Many gurus teach you that you are truly giving when you don’t expect anything in return. My pleasant surprise to both of these invitations suggests I’m on the path to learning this lesson. The fact that I’m going to push the “publish” button on my blog suggests not!
I’d like to solve this riddle. Is it a cultural difference? What do you think?
On a somewhat similar note, I used to happily host dinnerparties once or twice a month, mainly for my “expat” friends. This was back in the day when I had a 9 to 5 job, so to speak. It was rarely recipricated, but I didn’t think anything of it. Maybe cooking stressed them out, maybe they were reluctant to subject me to their alledged bad cooking skills, maybe they only had the closest of friends over for dinner, maybe they were too busy to host or too honest to pick up take-away and make pretend?

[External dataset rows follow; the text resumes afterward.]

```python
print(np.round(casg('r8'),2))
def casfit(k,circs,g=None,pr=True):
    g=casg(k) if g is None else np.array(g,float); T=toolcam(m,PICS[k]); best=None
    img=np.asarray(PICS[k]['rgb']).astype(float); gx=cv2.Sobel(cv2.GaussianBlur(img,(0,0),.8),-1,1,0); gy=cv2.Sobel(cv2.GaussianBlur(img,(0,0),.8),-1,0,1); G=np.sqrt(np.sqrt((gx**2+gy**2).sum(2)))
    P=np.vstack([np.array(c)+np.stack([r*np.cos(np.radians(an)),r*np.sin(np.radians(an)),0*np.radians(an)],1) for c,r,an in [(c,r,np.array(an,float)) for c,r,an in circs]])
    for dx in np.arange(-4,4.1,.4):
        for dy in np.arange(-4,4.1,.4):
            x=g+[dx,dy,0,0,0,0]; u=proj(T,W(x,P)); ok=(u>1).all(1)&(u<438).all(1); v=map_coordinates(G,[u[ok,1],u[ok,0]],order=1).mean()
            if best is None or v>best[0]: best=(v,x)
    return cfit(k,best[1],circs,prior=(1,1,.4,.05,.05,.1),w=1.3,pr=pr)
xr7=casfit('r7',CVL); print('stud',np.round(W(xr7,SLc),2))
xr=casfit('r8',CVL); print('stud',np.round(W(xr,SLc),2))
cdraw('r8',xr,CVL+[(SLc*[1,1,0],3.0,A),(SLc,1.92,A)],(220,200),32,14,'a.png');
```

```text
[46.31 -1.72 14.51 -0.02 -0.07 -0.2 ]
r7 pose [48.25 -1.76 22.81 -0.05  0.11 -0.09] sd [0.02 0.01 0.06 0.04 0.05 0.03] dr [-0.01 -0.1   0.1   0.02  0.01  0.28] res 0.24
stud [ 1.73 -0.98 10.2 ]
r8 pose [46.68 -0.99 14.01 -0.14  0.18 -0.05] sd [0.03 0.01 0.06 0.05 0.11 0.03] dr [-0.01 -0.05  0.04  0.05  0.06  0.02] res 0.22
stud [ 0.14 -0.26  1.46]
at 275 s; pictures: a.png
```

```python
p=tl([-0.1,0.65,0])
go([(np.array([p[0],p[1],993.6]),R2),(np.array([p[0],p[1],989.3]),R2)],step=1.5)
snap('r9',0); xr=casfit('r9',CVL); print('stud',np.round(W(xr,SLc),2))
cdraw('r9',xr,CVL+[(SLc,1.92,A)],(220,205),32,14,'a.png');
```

Who knows. I never asked. Back then I enjoyed to cook and these evening were a lot of fun 🙂
Those were the days. *sigh*
I no longer enjoy cooking. A busy workschedule took the fun out of it. Nowadays a weekday’s dinner pales in comparison, as little actual cooking is involved in heating up canned soup, tossing salad in a bowl or making scrambled eggs. Not exactly dinnerparty material. Needless to say I am hesitant to invite people over for “dinner”. Friends drop by none the less and have as of yet not complained about the food and my lack of effort. Good sports. Bless ‘m. They are keepers 🙂 I know.
To my surprise, this “cuisine en conserve” often inspires reciprocatory dinner invites.
Go figure..
Thank you for your comments Ginger. You sound like a gracious host. I don’t mind that it’s not reciprocated. I didn’t even figure that out until this year, and I suppose reciprocating can take on other forms as well. I’m sorry to hear you no longer enjoy cooking! Kindness, Kristin
Sounds like a bona fide cultural difference to me! The alternative theory–that they just don’t like you–seems completely implausible to me. (Insert dorky emoji here.)